Giovedì 18 Aprile 2024

Mesina e il mito del balente

Giovanni

Morandi

Può darsi che la cattura di Graziano Mesina possa diventare la fine del banditismo sardo ma non è detto perché il fenomeno è legato a valori tanto arcaici quanto radicati. Come quello sulla balentia. Mesina ne è un esempio, perché a tutti gli effetti Gratzianeddu va considerato un balente, termine di origine catalana che potremmo tradurre come vero uomo, uno che non si arrende, viste le sue numerose evasioni di cui una decina riuscite, e alcune decise per amore. Balente nel codice barbaricino è l’uomo che merita rispetto, non con il significato siciliano di uomo d’onore ma con quello sardo di coraggioso, generoso, leale, fedele alla parola data, senza ambiguità, che sa farsi rispettare e sa vendicarsi. Ma con il tempo anche questo significato si è imbastardito e con la parola balentes sono anche chiamati i bulli e gli sbruffoni. La “Nuova Sardegna“ ha fatto un’indagine tra i suoi lettori per capire come sia cambiata l’opinione sulla parola balente e ha accertato che i più ormai la usano come sinonimo di arrogante, prepotente, spocchioso, più che uomo di nobile animo.

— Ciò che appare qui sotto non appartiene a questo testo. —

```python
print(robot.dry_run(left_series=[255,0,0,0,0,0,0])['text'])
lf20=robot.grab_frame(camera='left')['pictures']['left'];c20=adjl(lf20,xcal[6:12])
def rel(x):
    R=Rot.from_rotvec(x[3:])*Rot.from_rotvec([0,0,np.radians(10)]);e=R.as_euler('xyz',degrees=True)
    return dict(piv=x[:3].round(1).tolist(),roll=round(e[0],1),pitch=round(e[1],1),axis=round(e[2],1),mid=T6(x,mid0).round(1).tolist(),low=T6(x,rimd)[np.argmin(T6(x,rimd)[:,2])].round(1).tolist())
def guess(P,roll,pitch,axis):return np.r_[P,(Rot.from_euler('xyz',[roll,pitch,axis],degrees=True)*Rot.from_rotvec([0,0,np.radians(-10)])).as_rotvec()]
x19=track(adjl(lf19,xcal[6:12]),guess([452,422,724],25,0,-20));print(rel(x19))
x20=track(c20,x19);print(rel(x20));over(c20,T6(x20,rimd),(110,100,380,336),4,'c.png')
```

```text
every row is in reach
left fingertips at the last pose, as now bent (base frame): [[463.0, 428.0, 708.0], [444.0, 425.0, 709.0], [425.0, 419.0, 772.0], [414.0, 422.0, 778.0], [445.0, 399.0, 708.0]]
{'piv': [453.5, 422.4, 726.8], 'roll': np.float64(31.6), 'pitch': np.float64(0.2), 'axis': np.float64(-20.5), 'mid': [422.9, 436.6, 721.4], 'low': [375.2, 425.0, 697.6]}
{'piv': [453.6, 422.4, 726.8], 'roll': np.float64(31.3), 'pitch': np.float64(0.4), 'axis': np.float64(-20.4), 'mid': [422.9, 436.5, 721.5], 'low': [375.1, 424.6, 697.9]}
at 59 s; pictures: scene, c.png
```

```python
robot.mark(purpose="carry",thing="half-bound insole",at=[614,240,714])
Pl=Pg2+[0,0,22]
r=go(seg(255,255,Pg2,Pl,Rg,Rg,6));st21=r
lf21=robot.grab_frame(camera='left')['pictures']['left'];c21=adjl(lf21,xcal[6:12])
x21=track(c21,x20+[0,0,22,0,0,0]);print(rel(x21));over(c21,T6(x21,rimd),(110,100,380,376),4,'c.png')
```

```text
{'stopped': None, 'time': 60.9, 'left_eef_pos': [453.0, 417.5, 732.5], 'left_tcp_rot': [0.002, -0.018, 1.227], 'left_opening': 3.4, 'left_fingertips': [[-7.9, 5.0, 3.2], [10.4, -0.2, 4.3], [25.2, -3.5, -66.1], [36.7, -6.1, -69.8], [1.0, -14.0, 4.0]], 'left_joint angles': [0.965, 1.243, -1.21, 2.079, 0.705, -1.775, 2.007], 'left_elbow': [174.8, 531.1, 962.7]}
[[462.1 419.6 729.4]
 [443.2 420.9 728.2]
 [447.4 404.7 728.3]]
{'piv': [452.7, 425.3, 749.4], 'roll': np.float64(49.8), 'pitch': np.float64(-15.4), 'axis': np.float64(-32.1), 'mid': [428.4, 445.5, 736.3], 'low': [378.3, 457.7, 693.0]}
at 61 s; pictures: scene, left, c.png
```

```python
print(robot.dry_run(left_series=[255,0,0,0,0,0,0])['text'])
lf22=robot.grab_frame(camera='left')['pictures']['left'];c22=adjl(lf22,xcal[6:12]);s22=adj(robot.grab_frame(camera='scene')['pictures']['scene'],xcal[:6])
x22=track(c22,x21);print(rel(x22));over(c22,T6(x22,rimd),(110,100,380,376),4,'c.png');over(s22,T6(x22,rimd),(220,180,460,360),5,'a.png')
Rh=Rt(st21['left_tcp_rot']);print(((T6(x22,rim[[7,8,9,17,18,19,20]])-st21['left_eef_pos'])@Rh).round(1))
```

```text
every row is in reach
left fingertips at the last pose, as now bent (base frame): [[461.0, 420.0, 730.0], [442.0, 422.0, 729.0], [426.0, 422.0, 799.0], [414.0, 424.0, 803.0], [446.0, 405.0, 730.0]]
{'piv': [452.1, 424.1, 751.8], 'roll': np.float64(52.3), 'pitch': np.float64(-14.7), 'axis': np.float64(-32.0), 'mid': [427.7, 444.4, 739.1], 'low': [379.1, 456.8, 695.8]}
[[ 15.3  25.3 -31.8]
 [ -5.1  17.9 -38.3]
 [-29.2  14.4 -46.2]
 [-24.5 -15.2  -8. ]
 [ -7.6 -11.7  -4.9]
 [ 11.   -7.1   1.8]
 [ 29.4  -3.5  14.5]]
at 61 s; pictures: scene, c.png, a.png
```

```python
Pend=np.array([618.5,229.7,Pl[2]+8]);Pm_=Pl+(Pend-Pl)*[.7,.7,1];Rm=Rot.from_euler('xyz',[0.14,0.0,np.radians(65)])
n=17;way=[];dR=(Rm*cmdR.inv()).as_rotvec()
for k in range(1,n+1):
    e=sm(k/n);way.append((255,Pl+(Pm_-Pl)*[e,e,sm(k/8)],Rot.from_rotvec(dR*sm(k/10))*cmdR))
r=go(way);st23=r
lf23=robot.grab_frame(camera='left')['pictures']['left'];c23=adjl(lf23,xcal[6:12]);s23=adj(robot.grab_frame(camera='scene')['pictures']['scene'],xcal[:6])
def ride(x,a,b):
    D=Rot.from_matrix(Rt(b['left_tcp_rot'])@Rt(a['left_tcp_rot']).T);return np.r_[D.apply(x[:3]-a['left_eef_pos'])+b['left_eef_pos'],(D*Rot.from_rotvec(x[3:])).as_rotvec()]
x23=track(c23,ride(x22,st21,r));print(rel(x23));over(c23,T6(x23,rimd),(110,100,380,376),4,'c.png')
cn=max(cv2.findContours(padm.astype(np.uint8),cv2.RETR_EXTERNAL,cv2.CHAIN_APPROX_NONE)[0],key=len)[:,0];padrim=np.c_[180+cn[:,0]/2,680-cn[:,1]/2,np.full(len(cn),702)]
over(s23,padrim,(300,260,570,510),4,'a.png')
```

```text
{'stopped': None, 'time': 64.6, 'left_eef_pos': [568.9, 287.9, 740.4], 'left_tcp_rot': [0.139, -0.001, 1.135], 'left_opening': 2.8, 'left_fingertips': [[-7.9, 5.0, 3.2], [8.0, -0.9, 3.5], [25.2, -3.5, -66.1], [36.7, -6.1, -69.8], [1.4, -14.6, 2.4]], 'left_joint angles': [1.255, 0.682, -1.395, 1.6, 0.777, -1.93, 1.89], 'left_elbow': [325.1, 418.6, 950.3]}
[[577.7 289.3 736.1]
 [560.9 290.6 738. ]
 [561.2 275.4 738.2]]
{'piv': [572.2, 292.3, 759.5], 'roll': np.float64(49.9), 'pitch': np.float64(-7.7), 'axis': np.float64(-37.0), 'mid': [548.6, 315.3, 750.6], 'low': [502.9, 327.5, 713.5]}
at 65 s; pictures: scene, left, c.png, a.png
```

Comunque è una parola sempre in uso e rammento, nonostante siano passati tanti anni, era l’inverno dell’85, che la lessi scritta su un muro di Orgosolo, “Viva sos balentes”, dopo la battaglia di Osposidda, che fu comunque uno scontro a fuoco tra banditi da una parte e carabinieri e abitanti del Supramonte dall’altra, i quali riuscirono a liberare un sequestrato. I tempi sono cambiati e anche i significati dell’onore e della vendetta non sono più quelli di una volta. Perciò Mesina va considerato un sopravvissuto e forse non è il caso infierire su di lui.